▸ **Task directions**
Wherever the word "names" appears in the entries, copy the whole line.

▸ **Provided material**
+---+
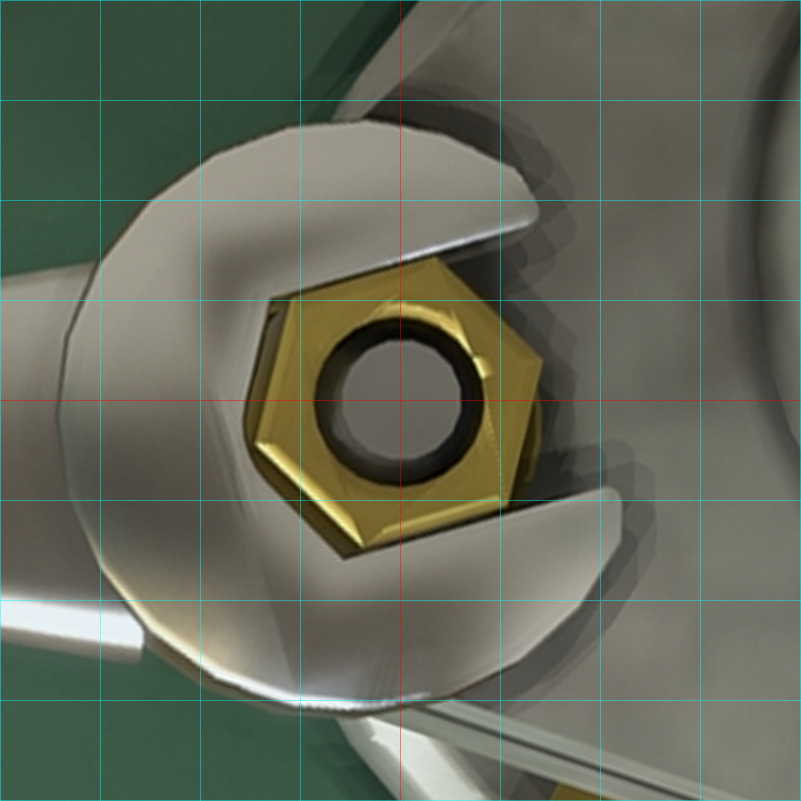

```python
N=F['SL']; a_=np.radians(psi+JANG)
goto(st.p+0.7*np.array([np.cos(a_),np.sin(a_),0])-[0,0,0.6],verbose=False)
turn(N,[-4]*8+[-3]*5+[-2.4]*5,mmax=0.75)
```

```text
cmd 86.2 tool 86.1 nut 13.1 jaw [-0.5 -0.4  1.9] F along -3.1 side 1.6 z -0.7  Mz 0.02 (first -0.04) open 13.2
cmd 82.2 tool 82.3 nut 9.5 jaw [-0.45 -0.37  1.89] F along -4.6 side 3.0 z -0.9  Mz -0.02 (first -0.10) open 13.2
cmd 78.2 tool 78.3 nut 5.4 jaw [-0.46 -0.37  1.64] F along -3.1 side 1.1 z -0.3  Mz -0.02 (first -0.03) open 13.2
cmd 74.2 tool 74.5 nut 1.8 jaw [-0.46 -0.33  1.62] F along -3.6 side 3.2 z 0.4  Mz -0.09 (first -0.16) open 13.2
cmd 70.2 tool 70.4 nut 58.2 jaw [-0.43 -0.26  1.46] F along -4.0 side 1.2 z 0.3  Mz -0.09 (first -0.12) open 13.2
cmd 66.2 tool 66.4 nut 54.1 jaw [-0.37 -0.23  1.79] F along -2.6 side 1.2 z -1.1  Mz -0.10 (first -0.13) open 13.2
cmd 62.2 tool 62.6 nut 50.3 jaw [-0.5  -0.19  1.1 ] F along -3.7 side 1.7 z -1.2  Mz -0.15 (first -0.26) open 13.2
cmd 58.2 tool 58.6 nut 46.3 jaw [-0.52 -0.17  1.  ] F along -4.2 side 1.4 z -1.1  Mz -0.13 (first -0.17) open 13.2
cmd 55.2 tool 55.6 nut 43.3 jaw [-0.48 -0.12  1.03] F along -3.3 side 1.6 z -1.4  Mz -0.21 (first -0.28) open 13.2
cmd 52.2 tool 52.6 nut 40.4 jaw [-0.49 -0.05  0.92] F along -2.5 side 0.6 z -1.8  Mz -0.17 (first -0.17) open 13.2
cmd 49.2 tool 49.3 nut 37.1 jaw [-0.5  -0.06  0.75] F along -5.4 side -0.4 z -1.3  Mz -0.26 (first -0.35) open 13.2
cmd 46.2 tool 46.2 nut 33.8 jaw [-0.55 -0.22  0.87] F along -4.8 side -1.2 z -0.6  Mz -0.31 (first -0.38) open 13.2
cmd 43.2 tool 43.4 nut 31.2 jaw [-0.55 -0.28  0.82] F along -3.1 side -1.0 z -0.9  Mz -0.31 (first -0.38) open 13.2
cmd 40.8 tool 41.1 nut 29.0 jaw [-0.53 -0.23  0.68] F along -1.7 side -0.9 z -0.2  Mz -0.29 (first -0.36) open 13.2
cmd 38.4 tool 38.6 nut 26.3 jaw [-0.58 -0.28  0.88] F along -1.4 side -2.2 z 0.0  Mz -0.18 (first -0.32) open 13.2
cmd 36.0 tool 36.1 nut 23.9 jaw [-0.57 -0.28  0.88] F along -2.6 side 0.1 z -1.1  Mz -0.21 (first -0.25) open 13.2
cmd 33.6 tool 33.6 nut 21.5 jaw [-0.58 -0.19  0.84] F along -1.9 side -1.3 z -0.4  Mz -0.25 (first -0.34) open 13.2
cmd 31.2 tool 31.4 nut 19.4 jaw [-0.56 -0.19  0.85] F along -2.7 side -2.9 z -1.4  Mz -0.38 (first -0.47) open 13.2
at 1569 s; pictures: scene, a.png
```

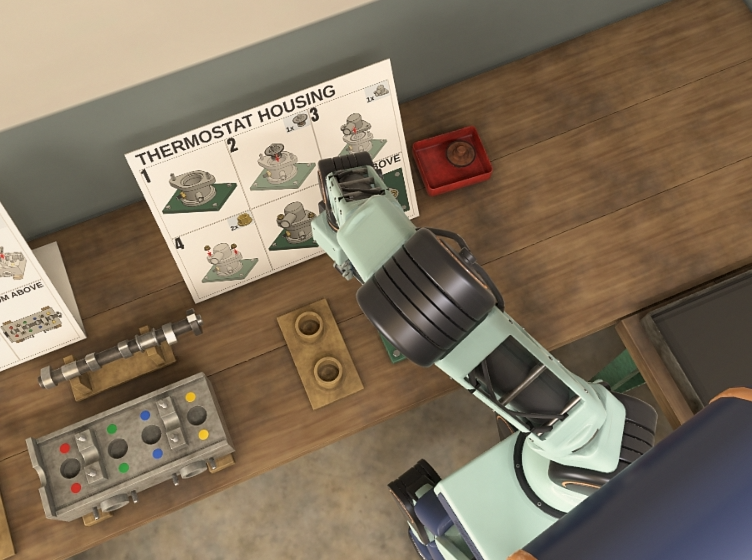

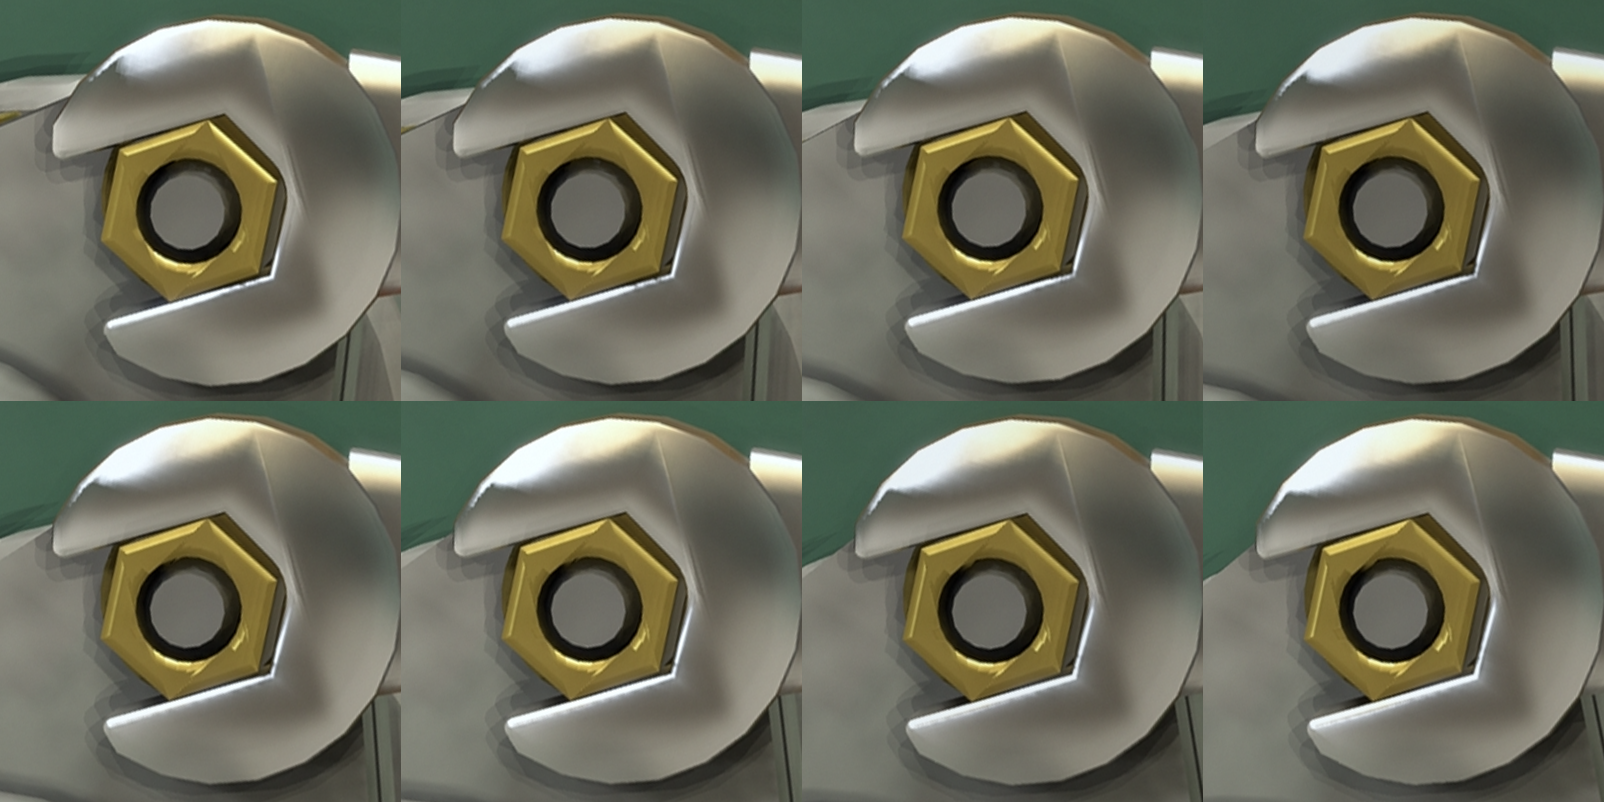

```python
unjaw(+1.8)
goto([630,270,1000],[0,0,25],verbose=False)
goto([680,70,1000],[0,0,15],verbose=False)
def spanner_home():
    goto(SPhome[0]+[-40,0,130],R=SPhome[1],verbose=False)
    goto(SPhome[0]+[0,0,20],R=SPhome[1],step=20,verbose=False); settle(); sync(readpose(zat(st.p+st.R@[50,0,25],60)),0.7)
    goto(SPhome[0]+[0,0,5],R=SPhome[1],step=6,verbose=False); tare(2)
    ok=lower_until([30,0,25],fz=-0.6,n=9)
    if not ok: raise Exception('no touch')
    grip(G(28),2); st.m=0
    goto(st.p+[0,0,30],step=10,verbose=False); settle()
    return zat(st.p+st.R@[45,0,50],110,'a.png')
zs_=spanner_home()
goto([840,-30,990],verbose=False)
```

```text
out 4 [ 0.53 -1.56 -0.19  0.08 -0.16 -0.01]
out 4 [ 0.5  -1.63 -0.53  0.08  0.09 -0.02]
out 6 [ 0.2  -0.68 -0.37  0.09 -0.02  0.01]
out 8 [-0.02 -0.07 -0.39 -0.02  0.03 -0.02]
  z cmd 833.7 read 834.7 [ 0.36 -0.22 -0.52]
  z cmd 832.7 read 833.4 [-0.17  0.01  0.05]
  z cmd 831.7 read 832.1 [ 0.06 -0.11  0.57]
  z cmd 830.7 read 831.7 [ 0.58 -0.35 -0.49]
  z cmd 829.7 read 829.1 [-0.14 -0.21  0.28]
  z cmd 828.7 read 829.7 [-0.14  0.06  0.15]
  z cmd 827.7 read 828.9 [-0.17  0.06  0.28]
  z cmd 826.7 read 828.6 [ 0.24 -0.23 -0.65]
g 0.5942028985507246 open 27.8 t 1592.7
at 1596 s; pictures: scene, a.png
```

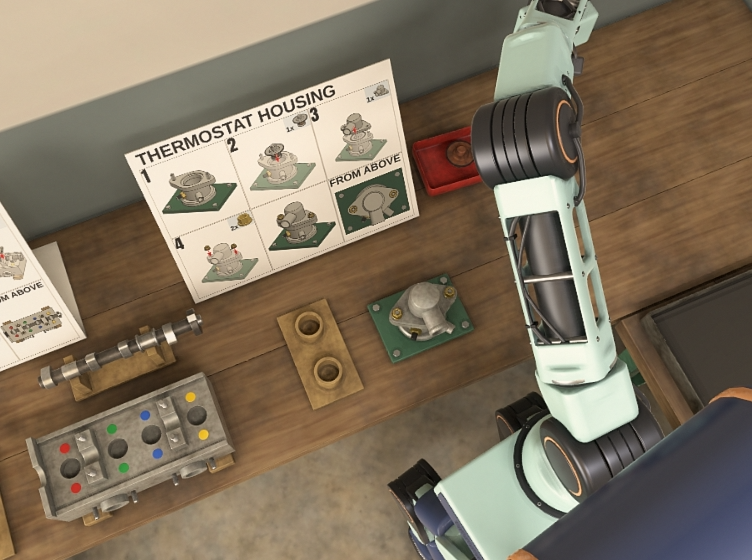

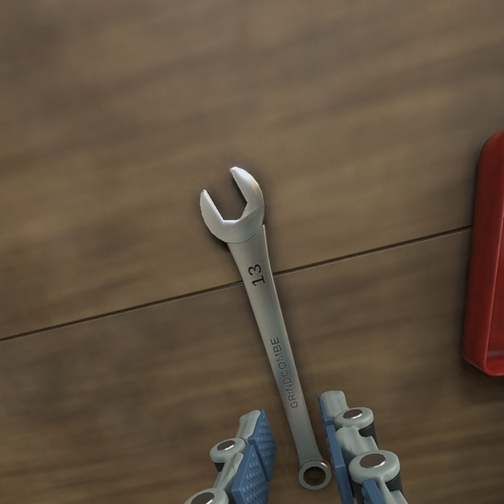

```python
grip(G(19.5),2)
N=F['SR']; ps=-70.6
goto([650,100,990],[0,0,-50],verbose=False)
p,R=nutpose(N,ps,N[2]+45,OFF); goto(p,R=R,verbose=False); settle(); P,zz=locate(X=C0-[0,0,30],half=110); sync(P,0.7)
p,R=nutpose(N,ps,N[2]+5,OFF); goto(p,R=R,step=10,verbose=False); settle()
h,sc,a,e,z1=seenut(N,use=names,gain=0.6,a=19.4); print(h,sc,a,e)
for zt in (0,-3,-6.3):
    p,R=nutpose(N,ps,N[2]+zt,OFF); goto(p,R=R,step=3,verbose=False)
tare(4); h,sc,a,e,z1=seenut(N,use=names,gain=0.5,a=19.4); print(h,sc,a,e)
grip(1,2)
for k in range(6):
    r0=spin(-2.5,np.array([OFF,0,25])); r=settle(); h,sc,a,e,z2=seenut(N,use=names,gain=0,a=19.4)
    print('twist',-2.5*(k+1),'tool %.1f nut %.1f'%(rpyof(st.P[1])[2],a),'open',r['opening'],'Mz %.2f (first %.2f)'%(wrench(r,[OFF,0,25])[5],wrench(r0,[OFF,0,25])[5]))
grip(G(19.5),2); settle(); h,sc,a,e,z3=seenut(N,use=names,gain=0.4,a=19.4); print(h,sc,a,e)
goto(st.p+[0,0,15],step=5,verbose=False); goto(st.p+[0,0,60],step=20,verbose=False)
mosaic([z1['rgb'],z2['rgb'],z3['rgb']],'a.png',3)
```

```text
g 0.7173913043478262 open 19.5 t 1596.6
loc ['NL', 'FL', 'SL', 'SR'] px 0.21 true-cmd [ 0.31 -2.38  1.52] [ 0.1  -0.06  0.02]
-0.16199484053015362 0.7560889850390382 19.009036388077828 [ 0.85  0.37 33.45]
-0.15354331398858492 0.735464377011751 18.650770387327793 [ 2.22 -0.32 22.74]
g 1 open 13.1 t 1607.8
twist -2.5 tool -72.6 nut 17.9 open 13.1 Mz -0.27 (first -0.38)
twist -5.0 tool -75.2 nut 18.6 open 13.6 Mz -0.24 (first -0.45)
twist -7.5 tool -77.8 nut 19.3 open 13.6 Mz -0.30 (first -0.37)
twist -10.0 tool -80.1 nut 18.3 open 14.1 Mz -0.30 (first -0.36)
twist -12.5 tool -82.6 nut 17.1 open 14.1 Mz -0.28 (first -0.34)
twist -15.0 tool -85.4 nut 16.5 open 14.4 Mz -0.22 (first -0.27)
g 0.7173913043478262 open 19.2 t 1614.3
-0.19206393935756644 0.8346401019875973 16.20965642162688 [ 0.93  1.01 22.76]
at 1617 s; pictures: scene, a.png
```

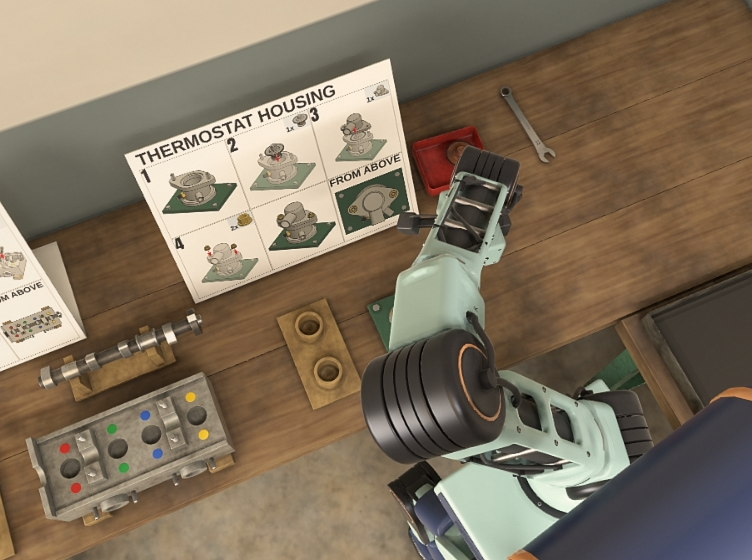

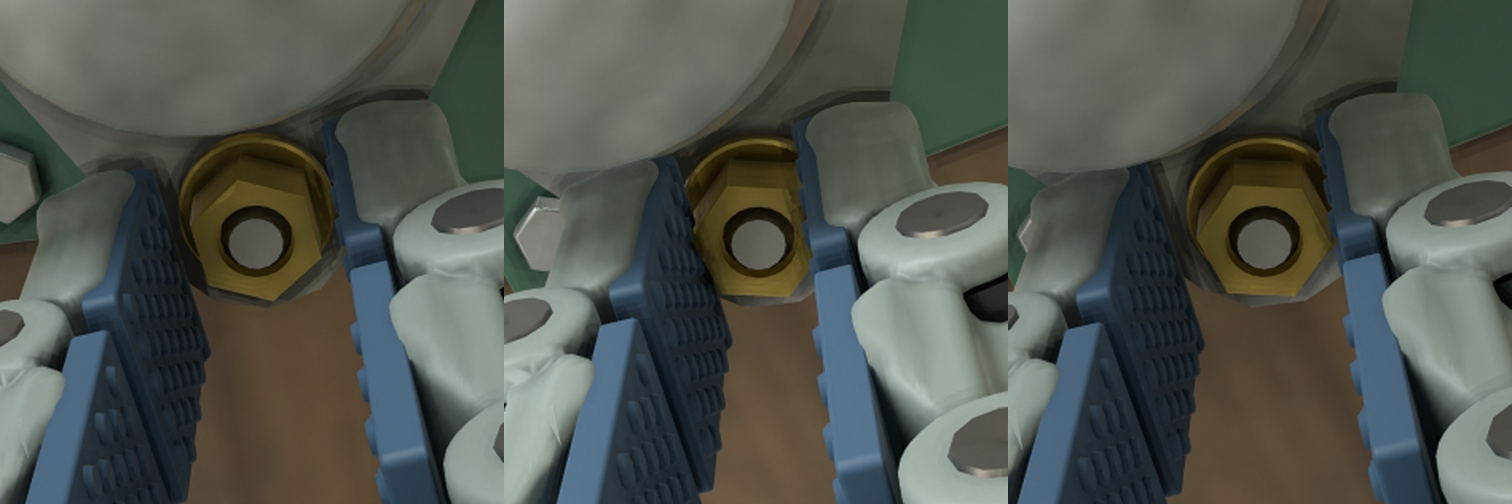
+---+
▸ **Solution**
h,sc,a,e,z1=seenut(N,use=names,gain=0.6,a=19.4); print(h,sc,a,e)
tare(4); h,sc,a,e,z1=seenut(N,use=names,gain=0.5,a=19.4); print(h,sc,a,e)
    r0=spin(-2.5,np.array([OFF,0,25])); r=settle(); h,sc,a,e,z2=seenut(N,use=names,gain=0,a=19.4)
grip(G(19.5),2); settle(); h,sc,a,e,z3=seenut(N,use=names,gain=0.4,a=19.4); print(h,sc,a,e)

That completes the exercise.